Helen Landman, of Larimore, eloped at age 17 to Crookston, Minn., where she lied about her age and was married the same afternoon to Keith Welte. They raised eight kids. Her advice: “To thine own self be true, and then thou canst be false to any man.”
Melvin Leland, who ranches near Squaw Gap in McKenzie County, attended grade school in a bunkhouse. Telephone service didn’t arrive until 1971. His mother joked that they could watch the moon landing on television but couldn’t phone a neighbor.
Stan Wright can often be heard at the funerals of veterans around Stanley. He served in the Korean War, where he played in an infantry band. As of 2012, when Puppe interviewed him, Wright estimated he’d played taps on his trombone at 800 to 900 funerals.
“The taps. That is a tear jerker for everybody,” he told Puppe. “I hope that someday someone plays taps for me.”

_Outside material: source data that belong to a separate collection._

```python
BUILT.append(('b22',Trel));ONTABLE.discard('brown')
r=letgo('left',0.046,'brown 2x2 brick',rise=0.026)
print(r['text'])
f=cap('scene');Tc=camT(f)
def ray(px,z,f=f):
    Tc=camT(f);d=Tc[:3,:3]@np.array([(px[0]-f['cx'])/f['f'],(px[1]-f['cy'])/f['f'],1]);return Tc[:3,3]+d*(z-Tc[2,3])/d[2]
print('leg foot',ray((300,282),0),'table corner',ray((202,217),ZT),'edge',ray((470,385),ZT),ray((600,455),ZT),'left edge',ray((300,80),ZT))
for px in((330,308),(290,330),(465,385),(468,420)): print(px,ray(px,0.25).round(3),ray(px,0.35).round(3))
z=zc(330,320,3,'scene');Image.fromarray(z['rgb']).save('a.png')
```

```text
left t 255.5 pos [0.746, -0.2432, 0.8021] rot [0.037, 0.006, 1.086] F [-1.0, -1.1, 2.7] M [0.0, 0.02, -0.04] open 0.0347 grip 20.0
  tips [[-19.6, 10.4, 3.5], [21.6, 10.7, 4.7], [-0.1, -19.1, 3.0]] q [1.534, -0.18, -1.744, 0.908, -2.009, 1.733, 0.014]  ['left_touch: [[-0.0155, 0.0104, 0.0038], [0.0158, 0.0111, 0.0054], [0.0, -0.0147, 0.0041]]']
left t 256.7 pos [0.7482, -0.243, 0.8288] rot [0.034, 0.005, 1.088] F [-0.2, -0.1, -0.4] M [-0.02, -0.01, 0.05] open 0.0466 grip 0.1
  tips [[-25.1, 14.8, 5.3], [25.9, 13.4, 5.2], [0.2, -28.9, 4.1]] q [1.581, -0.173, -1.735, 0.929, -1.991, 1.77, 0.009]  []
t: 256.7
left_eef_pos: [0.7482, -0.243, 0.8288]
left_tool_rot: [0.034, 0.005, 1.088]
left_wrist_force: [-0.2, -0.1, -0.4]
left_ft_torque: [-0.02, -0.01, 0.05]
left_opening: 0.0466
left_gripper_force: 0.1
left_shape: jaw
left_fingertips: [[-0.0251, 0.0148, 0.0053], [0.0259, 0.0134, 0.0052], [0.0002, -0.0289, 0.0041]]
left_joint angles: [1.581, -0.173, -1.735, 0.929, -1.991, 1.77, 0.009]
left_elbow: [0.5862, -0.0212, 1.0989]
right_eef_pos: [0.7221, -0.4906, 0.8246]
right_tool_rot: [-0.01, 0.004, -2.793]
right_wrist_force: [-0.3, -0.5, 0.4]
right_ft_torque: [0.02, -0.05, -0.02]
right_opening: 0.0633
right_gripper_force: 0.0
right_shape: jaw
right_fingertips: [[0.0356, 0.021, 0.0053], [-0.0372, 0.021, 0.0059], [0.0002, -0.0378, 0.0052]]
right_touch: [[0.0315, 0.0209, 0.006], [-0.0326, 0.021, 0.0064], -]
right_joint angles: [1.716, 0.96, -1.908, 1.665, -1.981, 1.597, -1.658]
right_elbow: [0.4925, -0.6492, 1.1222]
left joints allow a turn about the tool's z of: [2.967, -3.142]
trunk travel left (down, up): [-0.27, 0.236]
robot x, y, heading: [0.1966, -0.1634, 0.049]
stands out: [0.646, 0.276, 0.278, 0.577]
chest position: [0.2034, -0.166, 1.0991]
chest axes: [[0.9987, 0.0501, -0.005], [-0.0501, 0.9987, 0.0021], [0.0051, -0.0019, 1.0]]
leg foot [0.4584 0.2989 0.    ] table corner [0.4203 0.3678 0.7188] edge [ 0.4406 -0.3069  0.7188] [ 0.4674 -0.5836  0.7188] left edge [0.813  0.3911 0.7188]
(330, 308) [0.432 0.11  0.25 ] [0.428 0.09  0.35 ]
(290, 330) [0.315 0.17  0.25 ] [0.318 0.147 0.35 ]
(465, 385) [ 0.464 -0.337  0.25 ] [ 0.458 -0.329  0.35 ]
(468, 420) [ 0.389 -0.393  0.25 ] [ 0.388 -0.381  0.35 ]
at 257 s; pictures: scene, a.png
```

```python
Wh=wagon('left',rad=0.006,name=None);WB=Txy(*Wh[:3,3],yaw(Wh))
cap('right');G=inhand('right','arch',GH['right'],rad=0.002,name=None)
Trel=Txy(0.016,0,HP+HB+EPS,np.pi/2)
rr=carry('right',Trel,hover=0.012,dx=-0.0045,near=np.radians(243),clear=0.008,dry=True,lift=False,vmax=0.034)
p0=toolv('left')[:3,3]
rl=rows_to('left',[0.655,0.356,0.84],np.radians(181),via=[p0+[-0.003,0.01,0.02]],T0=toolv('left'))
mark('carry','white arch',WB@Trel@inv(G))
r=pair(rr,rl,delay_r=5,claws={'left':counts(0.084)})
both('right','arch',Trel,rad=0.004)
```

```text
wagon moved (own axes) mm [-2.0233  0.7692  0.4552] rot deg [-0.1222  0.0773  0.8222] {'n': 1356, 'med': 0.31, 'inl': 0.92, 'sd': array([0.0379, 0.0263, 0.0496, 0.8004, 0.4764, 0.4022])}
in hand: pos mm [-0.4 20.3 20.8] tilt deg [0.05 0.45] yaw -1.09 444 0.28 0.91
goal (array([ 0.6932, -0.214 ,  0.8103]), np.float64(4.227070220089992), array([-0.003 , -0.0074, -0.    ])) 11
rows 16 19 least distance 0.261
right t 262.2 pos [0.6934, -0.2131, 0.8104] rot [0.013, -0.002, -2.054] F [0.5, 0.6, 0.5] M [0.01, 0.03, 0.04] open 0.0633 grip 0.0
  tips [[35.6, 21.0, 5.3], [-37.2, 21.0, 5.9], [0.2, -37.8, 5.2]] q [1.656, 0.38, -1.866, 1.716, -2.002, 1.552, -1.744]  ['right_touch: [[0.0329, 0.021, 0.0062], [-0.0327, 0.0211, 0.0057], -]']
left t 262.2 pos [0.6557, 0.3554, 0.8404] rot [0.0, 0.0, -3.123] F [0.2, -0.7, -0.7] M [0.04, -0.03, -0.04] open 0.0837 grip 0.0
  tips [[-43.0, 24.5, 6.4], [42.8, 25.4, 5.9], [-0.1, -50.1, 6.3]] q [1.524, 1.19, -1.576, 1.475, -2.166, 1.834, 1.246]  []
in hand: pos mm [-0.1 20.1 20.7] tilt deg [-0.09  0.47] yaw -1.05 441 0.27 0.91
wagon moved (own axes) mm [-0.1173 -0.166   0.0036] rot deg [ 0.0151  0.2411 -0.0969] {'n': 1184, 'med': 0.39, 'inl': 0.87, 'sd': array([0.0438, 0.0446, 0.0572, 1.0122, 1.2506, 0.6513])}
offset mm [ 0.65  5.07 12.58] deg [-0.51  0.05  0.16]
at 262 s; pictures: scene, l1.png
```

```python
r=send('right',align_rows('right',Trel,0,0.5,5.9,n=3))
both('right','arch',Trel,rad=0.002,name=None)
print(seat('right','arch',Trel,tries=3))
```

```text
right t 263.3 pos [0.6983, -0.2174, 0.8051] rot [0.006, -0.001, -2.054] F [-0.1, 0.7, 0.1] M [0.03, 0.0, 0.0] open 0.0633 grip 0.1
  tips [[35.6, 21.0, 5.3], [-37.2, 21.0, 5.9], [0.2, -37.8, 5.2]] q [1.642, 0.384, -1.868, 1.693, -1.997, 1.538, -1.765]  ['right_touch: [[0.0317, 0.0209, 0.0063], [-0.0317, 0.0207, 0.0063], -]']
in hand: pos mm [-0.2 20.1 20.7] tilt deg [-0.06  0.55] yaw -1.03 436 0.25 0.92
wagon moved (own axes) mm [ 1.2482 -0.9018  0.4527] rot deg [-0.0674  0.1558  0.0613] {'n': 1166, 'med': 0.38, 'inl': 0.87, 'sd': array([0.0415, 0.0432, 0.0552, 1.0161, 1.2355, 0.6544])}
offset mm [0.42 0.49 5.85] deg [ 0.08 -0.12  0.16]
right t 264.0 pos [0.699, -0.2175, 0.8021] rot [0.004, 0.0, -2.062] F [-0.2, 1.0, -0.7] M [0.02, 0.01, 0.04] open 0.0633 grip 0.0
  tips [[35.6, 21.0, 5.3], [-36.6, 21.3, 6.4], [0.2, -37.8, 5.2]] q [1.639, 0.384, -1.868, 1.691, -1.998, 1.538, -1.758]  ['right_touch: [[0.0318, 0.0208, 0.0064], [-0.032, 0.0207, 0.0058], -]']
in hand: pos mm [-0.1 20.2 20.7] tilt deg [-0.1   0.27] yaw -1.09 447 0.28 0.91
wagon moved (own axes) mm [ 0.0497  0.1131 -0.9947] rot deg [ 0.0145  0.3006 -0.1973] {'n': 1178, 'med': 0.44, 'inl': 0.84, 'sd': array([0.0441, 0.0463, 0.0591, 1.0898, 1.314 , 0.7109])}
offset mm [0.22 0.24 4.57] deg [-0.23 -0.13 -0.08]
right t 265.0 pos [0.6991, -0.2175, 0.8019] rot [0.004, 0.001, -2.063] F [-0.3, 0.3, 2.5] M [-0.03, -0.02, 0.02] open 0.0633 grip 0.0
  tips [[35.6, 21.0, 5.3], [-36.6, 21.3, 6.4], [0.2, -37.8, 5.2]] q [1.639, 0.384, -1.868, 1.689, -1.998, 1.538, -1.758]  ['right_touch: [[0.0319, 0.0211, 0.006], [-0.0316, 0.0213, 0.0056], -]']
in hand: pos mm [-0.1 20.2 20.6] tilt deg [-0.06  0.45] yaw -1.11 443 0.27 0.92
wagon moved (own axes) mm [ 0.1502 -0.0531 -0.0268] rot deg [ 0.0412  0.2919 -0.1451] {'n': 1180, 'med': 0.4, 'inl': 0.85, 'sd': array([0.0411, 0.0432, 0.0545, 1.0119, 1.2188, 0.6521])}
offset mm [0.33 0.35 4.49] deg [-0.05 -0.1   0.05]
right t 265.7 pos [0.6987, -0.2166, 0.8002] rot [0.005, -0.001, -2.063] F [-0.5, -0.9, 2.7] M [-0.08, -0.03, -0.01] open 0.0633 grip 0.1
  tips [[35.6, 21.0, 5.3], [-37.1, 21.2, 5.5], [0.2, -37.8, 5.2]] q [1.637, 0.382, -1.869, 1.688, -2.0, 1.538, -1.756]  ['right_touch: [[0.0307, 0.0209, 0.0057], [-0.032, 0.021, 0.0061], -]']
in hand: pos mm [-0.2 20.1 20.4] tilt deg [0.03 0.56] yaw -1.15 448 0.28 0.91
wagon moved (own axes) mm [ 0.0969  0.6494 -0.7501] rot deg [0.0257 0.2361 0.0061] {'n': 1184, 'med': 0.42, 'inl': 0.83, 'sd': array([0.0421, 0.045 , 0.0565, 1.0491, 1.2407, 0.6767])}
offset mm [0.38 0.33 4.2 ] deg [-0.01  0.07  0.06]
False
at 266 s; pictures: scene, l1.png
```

Many of those Puppe spoke to lacked formal education, but he said they had valuable lessons to pass along.
“I cried with them, and I laughed with them,” he said. He felt a great responsibility to faithfully summarize their stories. “They must reflect what the person’s story was about.”
As he was collecting his stories, Puppe was acutely aware that the subjects were slipping away. He estimates that more than a third of those he interviewed have since died.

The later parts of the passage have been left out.